Assuming that Grant hid the pouches under the porch when he fled the officers, there is no telling what happened to the pouches during the two week interim. The pouches and their contents may have been found and modified by persons before they were located by the young boy, or they may not have been found and modified--here there is no rational basis on which to conclude either way.

18

These two theories share the common misapprehension that the issue raised by Brown's motion is whether the evidence is "authentic," and that its admissibility is, therefore, governed by FED.R.EVID. 901(a). We disagree. Brown's challenge is not that the bags or their contents are not what they purport to be. Instead, Brown contends that the bags have not been linked to him or, in the alternative, that the government did not establish that the bags remained intact from the time they were reportedly seen in Grant's possession on March 6, 1995, until the time they were discovered some two weeks later. In our view, Brown's position boils down to an assertion about the relevance of the evidence, and not about its authenticity.2 Therefore, we think the district court improperly applied a Rule 901(a) standard in its analysis, and, as a result, abused its discretion in granting Brown's motion to exclude the evidence.

B.

19

Ordinarily, based on the sort of legal error committed by the district court, we would simply reverse and remand for a reconsideration of the question. In this case, however, we have as complete a record before us as is likely to be developed before trial. Therefore, we will address what we understand to be the real basis of Brown's claim, namely that the evidence here is not relevant for purposes of establishing proof of his guilt at trial.

20

"Relevant evidence" means evidence having any tendency to make the existence of any fact that is of consequence to the determination of the action more probable or less probable than it would be without the evidence.

21

FED.R.EVID. 401. In this case, Brown was initially charged with conspiracy to traffic in cocaine, 21 U.S.C. § 846, and with carrying a firearm during and in relation to a drug trafficking offense. 18 U.S.C. § 924(c).

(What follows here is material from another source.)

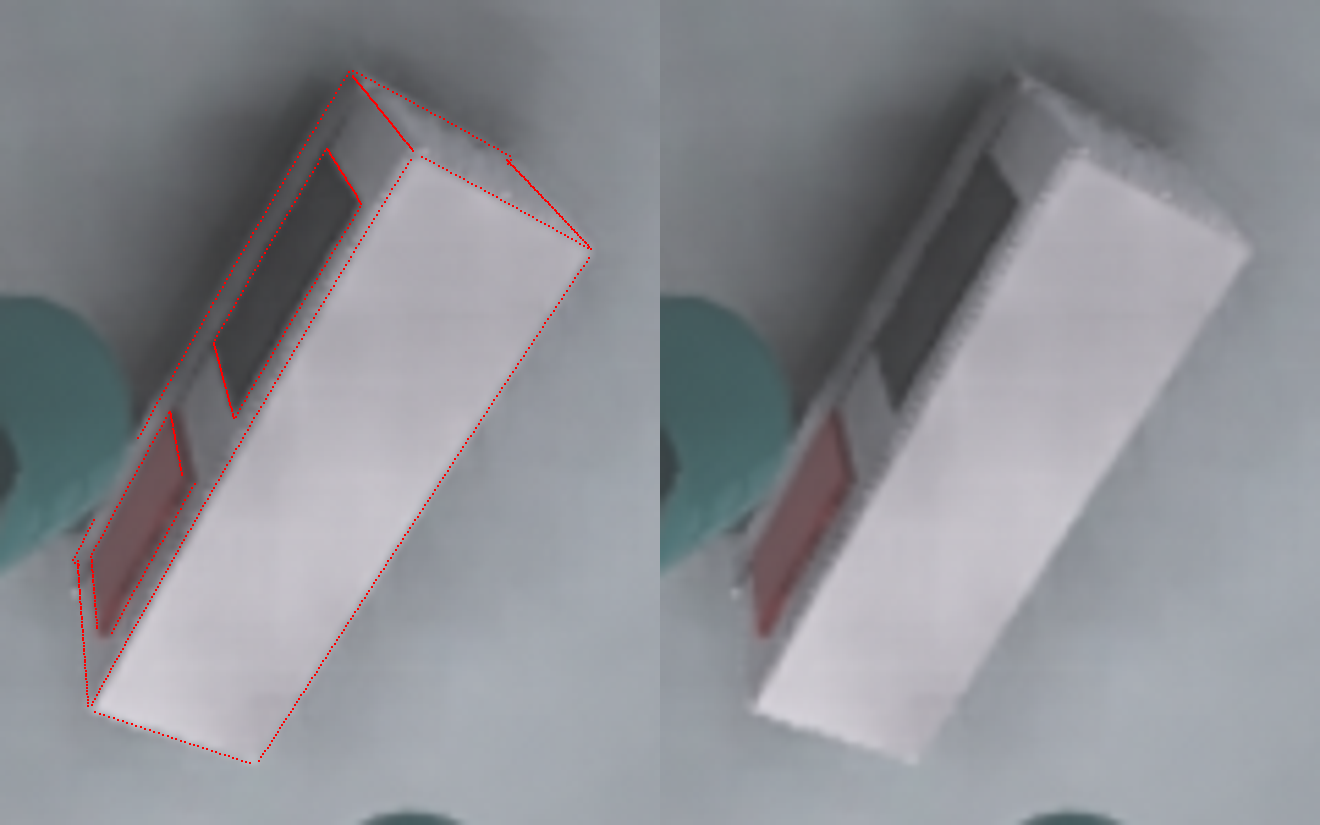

In a superseding indictment, Brown was additionally charged with possession with intent to distribute cocaine on March 6, 1995. In light of these charges, the black pouches filled with cocaine, which were the subject of Brown's motion in limine, have a "tendency to make the existence of any fact that is of consequence to the determination of the action more probable ... than it would be without the evidence." The bags containing the cocaine, and the cocaine itself, if they can be shown to have some connection to Brown, have the tendency to establish that Brown trafficked in cocaine, that he was engaged in a drug trafficking offense, and that he possessed cocaine with the intent to distribute it on March 6, 1995.

22

The preliminary question of admissibility of the evidence Brown seeks to exclude is governed by FED.R.EVID. 104(b), which provides that:

23

When the relevancy of evidence depends upon the fulfillment of a condition of fact, the court shall admit it upon, or subject to, the introduction of evidence sufficient to support a finding of the fulfillment of the condition.

24

The Rule's language is mandatory and not hortatory. It requires admission of evidence, the relevancy of which depends upon the fulfillment of a condition of fact--in this case, that the two black pouches have some connection with defendant Lewis Brown. We have no doubt that the evidence the government was prepared to introduce at trial, which we have detailed above, is sufficient to support a finding of the fulfillment of that condition.

25

The only other question, as we see it, is whether the evidence might properly be excluded under FED.R.EVID. 403, which provides:

26

Although relevant, evidence may be excluded if its probative value is substantially outweighed by the danger of unfair prejudice, confusion of the issues, or misleading the jury, or by considerations of undue delay, waste of time, or needless presentation of cumulative evidence.

27

Undoubtedly, the admission of the evidence Brown seeks to exclude will have a "prejudicial" effect upon his defense. However, it is the danger of unfair prejudice with which the rule is concerned, and here, the prejudice to the defendant from introduction of this evidence is no more unfair than the prejudice of any otherwise inculpatory evidence to be admitted in the course of criminal proceedings. The evidence should not be excluded under Rule 403.

IV.

28

For the foregoing reasons, we REVERSE the district court's decision to exclude the evidence that is the subject of this appeal, and REMAND the cause with instructions for the district court to permit its introduction at trial.

*

The Hon. S. Arthur Spiegel, U.S. District Judge for the Southern District of Ohio, sitting by designation

1

In relevant part, 18 U.S.C. § 3731 provides:

An appeal by the United States shall lie to a court of appeals from a decision or order of a district court suppressing or excluding evidence or requiring the return of seized property in a criminal proceeding, not made after the defendant has been put in jeopardy and before the verdict or finding on an indictment or information, if the United States attorney certifies to the

district court that the appeal is not taken for the purpose of delay and that the evidence is a substantial proof of a fact material in the proceeding.

* * *

The appeal in all such cases shall be taken within thirty days after the decision, judgment or order has been rendered and shall be diligently prosecuted.

2

We think that the district court's "chain of custody" analysis is simply inapposite here. In the context of this challenge to the admissibility of the black bags of cocaine, whether those bags might have been "found and modified" goes legitimately to the weight that the jury might give to them, but not to their admissibility. See United States v. Levy, 904 F.2d 1026, 1030 (6th Cir.1990) ("Absent a clear showing of abuse of discretion, challenges to the chain of custody go to the weight of evidence, not its admissibility.") (citing authorities)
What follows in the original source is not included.